27
votes

I have a multi value setting (location) defined in my settings bundle for an app.
The Titles are defined as long titles, for example, "London" and the corresponding value part of the setting is defined as "1".

[EDIT]

To expand this question I will add more information about the multi value setting:

this is a screenshot of the multi value setting

How do I retrieve the Title of LONDON at Item 0. As described above when I retrieve the objectForKey or valueForKey I get 1 always. I want to display the string "LONDON" from the title in a label in the app but use the value 1 in core data. Note: I have set the value in the settings before the app runs so it does return a value but the value is always 1 as the Title does not seem to be accessible.

4
I know how to get the settings. I want to know how to display the Title which is different from the value in my example above. When I use your example above objectForKey:@"locSetting" returns LDN. When I use valueForKey:@"locSetting" I also get LDN returned. But I have the Title in my multi value settings in the settings.bundle set to "London".motionpotion
@H2CO3 Google is not down. Your answer doesn't answer my specific scenario. But thanks for responding.motionpotion
Default value is not about index position, but valuesjomafer

4 Answers

12
votes

You should set your "Default Value" value as "1" - Just Item 0 from your "Values" list.

6
votes

I ran into the similar situation and answering the question that it'll help someone.

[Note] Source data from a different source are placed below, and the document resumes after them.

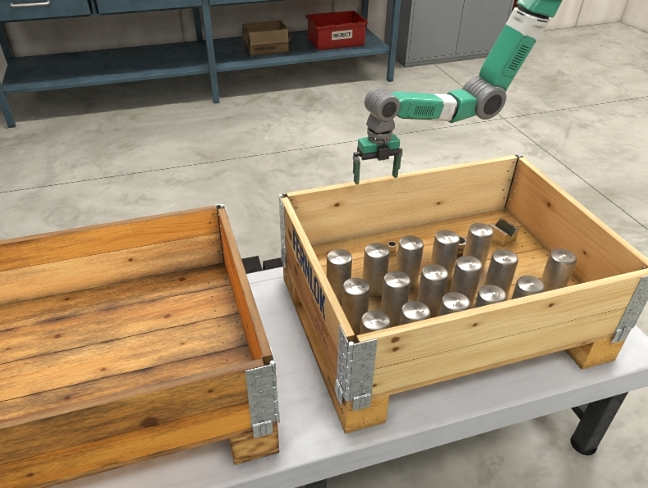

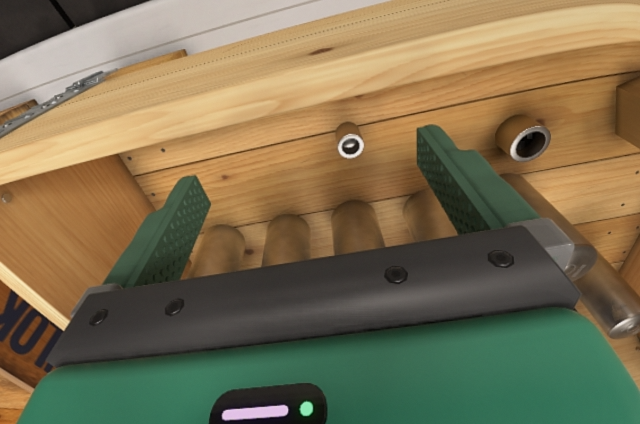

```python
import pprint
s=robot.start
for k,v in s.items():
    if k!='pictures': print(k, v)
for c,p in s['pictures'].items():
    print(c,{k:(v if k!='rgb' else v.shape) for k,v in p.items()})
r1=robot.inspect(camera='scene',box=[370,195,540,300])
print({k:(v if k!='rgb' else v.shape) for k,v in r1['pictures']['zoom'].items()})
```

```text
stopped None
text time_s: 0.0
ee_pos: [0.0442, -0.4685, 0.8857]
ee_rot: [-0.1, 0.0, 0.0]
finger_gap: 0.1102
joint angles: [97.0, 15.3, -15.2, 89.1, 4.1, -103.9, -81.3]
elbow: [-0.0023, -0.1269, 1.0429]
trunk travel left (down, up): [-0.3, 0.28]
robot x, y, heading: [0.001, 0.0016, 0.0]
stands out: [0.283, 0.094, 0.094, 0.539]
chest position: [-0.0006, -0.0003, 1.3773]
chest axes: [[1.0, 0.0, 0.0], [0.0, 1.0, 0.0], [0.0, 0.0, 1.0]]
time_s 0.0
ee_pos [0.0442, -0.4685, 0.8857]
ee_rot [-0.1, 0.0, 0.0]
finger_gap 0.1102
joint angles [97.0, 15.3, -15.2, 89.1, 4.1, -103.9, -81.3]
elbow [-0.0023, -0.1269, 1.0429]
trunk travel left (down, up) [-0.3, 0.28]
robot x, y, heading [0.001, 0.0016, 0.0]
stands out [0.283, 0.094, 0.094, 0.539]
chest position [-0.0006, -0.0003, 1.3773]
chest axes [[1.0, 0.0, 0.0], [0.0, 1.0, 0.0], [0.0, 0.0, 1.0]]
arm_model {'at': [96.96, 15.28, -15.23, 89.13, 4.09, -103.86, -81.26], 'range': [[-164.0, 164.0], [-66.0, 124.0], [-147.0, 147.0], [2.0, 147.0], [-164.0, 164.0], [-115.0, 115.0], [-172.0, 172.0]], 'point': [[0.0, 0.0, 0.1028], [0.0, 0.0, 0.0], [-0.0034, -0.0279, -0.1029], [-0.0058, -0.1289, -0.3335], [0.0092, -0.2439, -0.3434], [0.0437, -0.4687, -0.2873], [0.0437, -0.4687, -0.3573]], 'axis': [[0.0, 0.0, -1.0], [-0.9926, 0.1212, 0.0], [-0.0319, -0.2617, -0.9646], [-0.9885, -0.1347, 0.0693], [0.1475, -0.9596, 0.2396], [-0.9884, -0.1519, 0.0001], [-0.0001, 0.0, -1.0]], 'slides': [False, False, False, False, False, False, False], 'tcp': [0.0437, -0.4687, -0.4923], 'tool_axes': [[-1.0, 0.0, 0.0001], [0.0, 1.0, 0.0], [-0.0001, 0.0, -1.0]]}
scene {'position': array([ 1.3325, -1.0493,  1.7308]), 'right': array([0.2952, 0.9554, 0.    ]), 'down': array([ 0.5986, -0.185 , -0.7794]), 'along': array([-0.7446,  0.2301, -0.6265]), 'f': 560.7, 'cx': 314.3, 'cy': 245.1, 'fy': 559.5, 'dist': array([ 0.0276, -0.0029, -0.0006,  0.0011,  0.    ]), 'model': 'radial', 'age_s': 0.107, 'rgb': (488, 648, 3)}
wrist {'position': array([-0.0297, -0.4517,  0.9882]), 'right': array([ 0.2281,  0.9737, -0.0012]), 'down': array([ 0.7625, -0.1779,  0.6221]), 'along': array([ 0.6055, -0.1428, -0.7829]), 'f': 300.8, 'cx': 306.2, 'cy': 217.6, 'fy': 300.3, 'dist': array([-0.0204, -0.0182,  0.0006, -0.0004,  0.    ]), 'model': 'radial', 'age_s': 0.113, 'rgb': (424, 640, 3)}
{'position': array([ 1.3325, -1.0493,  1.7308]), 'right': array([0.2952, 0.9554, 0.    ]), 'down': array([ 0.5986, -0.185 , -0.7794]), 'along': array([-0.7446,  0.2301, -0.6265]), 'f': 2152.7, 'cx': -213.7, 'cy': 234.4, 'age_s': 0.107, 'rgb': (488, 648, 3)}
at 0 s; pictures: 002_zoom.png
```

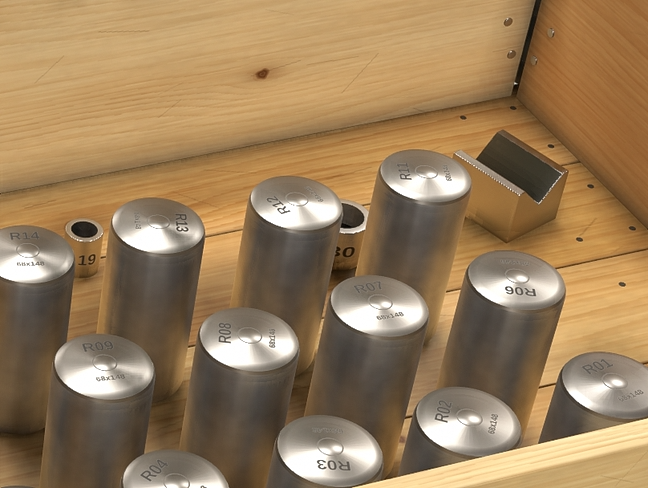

If I understand the question correctly, when user selects London from the settings the default value will be 1. when you read the settings bundle for locationSetting you get the value 1 and not LONDON, but you want the "LONDON" in your code rather than 1. It is not possible with the current structure of your plist. make the default value a dictionary instead of string and then you can have both titles and values inside that dictionary. you can then retrieve the text of the selected value.

2
votes

Location settings as a multi value, is an NSDictionary. Therefore, do the following:

NSDictionary *location = [[NSUserDefaults standardUserDefaults] valueForKey:@"locationSettings"]; 

NSString *value = (NSString *)location; 

Cast the location value as a NSString because you know a string is to be returned.

You can then handle the result as a string. The "value" variable returned is whatever is written in the value section. In your case, if you select "London", you will get a value of "1" back in the form of a string.

0
votes

If my understanding of your question is correct, you are asking how you can get the Key entry of the location dictionary for the user's chosen value.

For dictionaries, there is no such single-use method. But there is a way to achieve the same result via manipulating allKeys as below:

NSDictionary *location = [[NSUserDefaults standardUserDefaults] valueForKey:@"locationSettings"]; 
NSArray *keys = [location allKeys];
NSString *locationIdentifier = [keys objectForIndex:[location valueForKey:@"LONDON"]];

This would result in the "LONDON" string being stored in the locationIdentifier variable. So that last line, the assignment of the string, could possibly be changed to simply have objectForIndex:0 instead, but that isn't something I've tried before so I'm not certain.